Резкая вспышка за окном сменяется низким грохотом. Погода лютует, забавляясь громом и молнией. Каким же наивным я был! Кто бы мне тогда сказал, что сам буду гнать от себя Янку, говорить ей гадости и душу рвать наживую, лишь бы ушла!
С трудом поднимаюсь на ноги, проклиная самого себя, и как медведь-шатун бреду вон из комнаты. Вокруг слишком тихо. Простая обстановка насквозь пропитана домашним теплом, и несмотря на нищету, кажется весьма уютной. Стараюсь не шуметь, чтобы не потревожить сон Яны. Уверен, девчонка проплакала ночь напролёт, и всё по моей вине! Ощущаю себя последней сволочью, но понимаю, что, сделал всё правильно. Её ненависть ко мне – наименьшая из бед. Пусть лучше так, чем ад от осознания, что нам нельзя. Никогда нельзя!
На маленькой кухне – гора грязной посуды и остатков еды. Как обычно, Филатов организовал шикарный стол, но разгребать за ним придётся мне. Залпом выпиваю стакан воды и закатываю рукава, чтобы взяться за дело. По уму разбудить бы Саню, да привлечь того к отработке, но резь в висках требует тишины. Решаю оставить братца отсыпаться, но тут же сознание парализует идиотская догадка: в этом доме всего две спальни, и в одной из них спал я.
Позабыв про беспорядок, размашистыми шагами возвращаюсь в коридор. Комната Яны – напротив моей. Белая дверь наглухо закрыта. За ней тихо, и чертовски погано на сердце от грязных мыслей в моём больном воображении.
И всё же врываюсь. Без стука. Без лишних слов.
Сквозь тонкие занавески в небольшую комнатку пробивается свет… Вещи раскиданы… Одеяло на кровати скомкано, а подушка валяется на полу. Но самое страшное – никого нет. Ни Фила, ни Даяны.
– Филатов! – выскакиваю в коридор и ору что есть мочи. Голос бьётся о стены, громыхая не хуже раскатов за окном, но в ответ тишина.
В чём есть вылетаю на улицу. Одежда вмиг промокает насквозь от дождя, голые ступни вязнут в холодной жиже.
– Филатов, твою дивизию! Ты где? – вою на всю округу, но понимаю, что зря.
Ворота открыты. Сашкиной тачки нет. Пацан однозначно уехал, причём, прихватив с собой мою Даяну.
В кармане нащупываю мобильный. Безжалостные капли разводами тут же расползаются по экрану, изрядно раздражая и без того воспалённый мозг. Смахиваю небесные слёзы и всё же набираю Фила.
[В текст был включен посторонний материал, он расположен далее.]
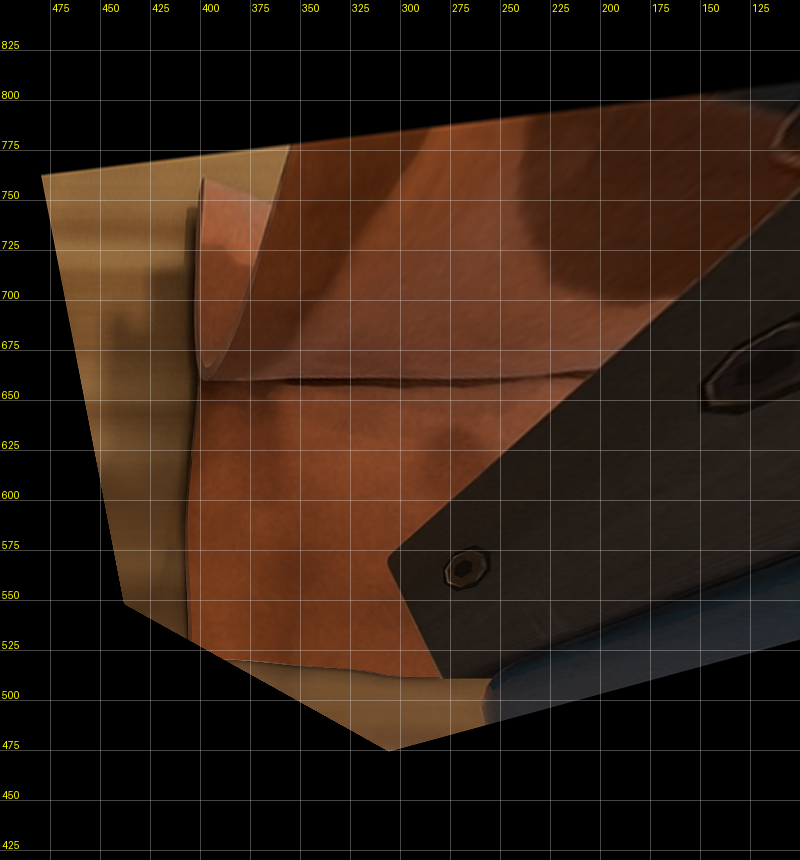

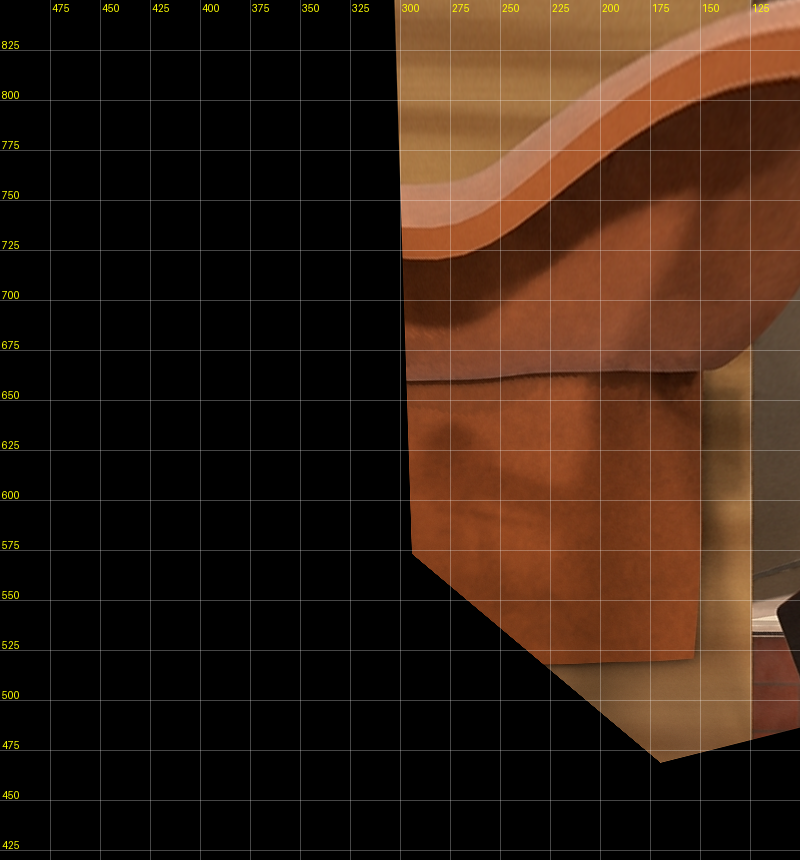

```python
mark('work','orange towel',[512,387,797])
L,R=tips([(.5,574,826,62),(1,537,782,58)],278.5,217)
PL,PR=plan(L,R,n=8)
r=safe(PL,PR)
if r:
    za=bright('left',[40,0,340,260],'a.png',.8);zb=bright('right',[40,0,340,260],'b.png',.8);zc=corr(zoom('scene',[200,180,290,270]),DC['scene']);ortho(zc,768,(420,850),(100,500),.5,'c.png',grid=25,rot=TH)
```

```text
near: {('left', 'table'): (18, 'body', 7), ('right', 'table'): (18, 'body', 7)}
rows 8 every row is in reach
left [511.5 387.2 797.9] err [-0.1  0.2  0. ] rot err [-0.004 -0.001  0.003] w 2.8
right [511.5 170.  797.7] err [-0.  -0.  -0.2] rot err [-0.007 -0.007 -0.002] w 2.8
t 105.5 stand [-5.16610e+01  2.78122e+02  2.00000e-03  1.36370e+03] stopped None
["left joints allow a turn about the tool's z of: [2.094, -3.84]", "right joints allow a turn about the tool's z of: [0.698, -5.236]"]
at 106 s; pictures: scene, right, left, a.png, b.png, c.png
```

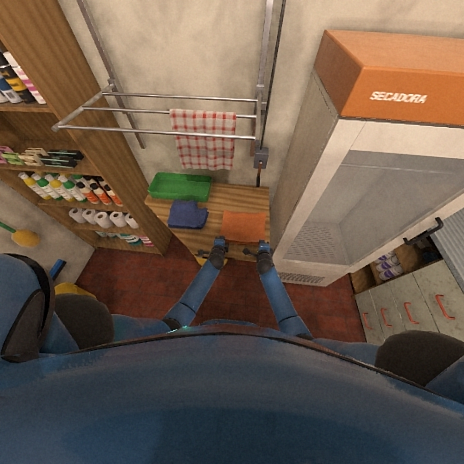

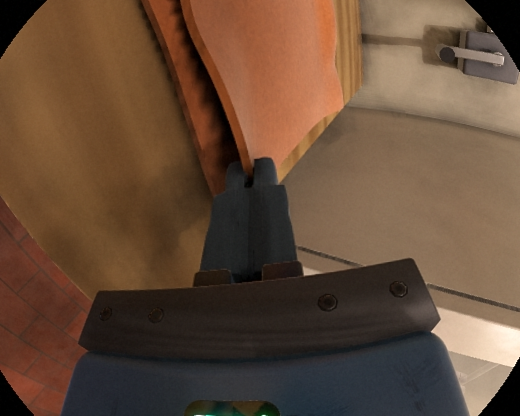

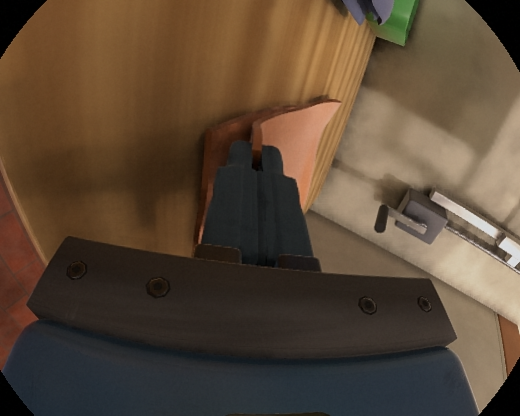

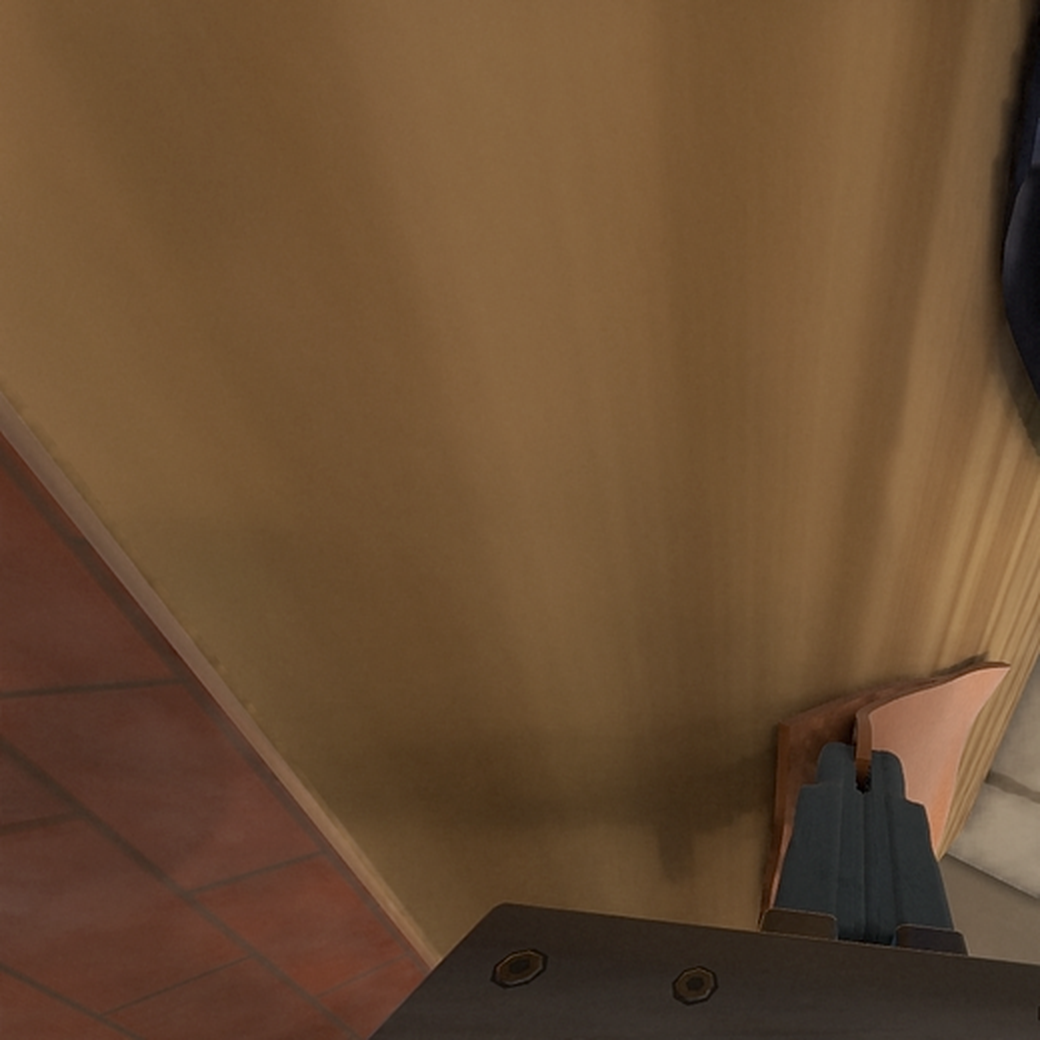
Длинные гудки кажутся вечными. Раскаты грома – слишком тихими. Бешеное сердце, словно предчувствуя неладное, болезненно бьётся о рёбра, в надежде сломать их к ядрёной фене и выскочить наружу.
И снова гудки. Филатов осознанно не подходит, чувствую! Пока я был в отключке, что-то случилось!
Бегу в дом, наспех на мокрые и грязные ноги натягиваю кроссовки, а с вешалки хватаю куртку.
И снова под дождь. В ладони перебираю ключи от машины, а долбанный мобильный по-прежнему прижимаю к уху.